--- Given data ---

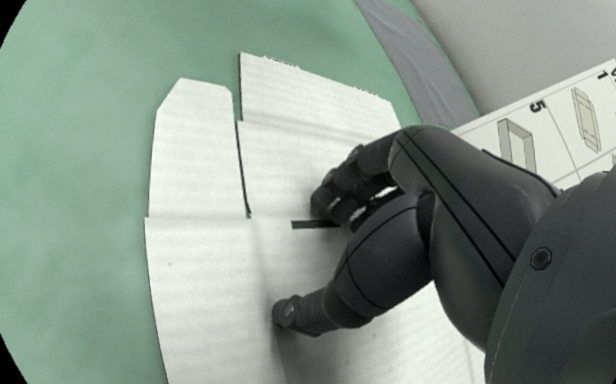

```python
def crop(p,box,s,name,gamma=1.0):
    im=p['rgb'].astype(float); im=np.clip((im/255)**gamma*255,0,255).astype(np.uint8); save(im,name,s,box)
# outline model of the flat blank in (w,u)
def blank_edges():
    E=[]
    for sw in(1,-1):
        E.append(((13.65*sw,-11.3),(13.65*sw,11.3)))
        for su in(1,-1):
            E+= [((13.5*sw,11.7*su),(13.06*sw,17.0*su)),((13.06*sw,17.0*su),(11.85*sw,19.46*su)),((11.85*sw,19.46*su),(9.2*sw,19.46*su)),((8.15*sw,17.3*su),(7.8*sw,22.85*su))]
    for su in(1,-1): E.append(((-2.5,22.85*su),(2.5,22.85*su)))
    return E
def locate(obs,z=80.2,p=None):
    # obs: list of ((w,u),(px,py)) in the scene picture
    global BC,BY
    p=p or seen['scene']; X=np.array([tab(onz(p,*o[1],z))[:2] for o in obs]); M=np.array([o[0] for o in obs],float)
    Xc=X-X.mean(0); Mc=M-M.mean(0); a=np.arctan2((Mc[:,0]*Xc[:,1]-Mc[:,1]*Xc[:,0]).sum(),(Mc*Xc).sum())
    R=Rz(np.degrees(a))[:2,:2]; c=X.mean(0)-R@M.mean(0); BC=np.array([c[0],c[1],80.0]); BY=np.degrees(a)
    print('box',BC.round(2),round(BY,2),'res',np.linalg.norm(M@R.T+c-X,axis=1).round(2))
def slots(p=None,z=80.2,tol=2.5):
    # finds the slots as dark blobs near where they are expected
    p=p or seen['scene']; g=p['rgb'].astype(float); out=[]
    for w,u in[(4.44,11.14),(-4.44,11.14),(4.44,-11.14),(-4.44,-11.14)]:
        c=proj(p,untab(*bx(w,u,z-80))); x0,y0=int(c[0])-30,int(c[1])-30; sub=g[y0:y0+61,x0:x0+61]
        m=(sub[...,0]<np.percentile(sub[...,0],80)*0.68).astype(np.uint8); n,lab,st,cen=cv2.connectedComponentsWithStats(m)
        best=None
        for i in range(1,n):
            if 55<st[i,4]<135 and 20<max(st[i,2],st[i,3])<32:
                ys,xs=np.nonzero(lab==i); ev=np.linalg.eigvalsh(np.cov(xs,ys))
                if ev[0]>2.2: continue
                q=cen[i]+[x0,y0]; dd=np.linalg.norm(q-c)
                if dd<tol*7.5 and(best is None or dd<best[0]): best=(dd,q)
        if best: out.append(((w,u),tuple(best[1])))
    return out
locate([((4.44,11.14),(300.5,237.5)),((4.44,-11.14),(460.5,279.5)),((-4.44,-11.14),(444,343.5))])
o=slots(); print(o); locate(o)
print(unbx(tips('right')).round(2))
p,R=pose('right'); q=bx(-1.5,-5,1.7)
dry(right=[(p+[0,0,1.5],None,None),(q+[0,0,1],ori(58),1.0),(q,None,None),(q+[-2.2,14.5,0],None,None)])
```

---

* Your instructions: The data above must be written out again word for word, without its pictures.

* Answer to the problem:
```python
def crop(p,box,s,name,gamma=1.0):
    im=p['rgb'].astype(float); im=np.clip((im/255)**gamma*255,0,255).astype(np.uint8); save(im,name,s,box)
# outline model of the flat blank in (w,u)
def blank_edges():
    E=[]
    for sw in(1,-1):
        E.append(((13.65*sw,-11.3),(13.65*sw,11.3)))
        for su in(1,-1):
            E+= [((13.5*sw,11.7*su),(13.06*sw,17.0*su)),((13.06*sw,17.0*su),(11.85*sw,19.46*su)),((11.85*sw,19.46*su),(9.2*sw,19.46*su)),((8.15*sw,17.3*su),(7.8*sw,22.85*su))]
    for su in(1,-1): E.append(((-2.5,22.85*su),(2.5,22.85*su)))
    return E
def locate(obs,z=80.2,p=None):
    # obs: list of ((w,u),(px,py)) in the scene picture
    global BC,BY
    p=p or seen['scene']; X=np.array([tab(onz(p,*o[1],z))[:2] for o in obs]); M=np.array([o[0] for o in obs],float)
    Xc=X-X.mean(0); Mc=M-M.mean(0); a=np.arctan2((Mc[:,0]*Xc[:,1]-Mc[:,1]*Xc[:,0]).sum(),(Mc*Xc).sum())
    R=Rz(np.degrees(a))[:2,:2]; c=X.mean(0)-R@M.mean(0); BC=np.array([c[0],c[1],80.0]); BY=np.degrees(a)
    print('box',BC.round(2),round(BY,2),'res',np.linalg.norm(M@R.T+c-X,axis=1).round(2))
def slots(p=None,z=80.2,tol=2.5):
    # finds the slots as dark blobs near where they are expected
    p=p or seen['scene']; g=p['rgb'].astype(float); out=[]
    for w,u in[(4.44,11.14),(-4.44,11.14),(4.44,-11.14),(-4.44,-11.14)]:
        c=proj(p,untab(*bx(w,u,z-80))); x0,y0=int(c[0])-30,int(c[1])-30; sub=g[y0:y0+61,x0:x0+61]
        m=(sub[...,0]<np.percentile(sub[...,0],80)*0.68).astype(np.uint8); n,lab,st,cen=cv2.connectedComponentsWithStats(m)
        best=None
        for i in range(1,n):
            if 55<st[i,4]<135 and 20<max(st[i,2],st[i,3])<32:
                ys,xs=np.nonzero(lab==i); ev=np.linalg.eigvalsh(np.cov(xs,ys))
                if ev[0]>2.2: continue
                q=cen[i]+[x0,y0]; dd=np.linalg.norm(q-c)
                if dd<tol*7.5 and(best is None or dd<best[0]): best=(dd,q)
        if best: out.append(((w,u),tuple(best[1])))
    return out
locate([((4.44,11.14),(300.5,237.5)),((4.44,-11.14),(460.5,279.5)),((-4.44,-11.14),(444,343.5))])
o=slots(); print(o); locate(o)
print(unbx(tips('right')).round(2))
p,R=pose('right'); q=bx(-1.5,-5,1.7)
dry(right=[(p+[0,0,1.5],None,None),(q+[0,0,1],ori(58),1.0),(q,None,None),(q+[-2.2,14.5,0],None,None)])
```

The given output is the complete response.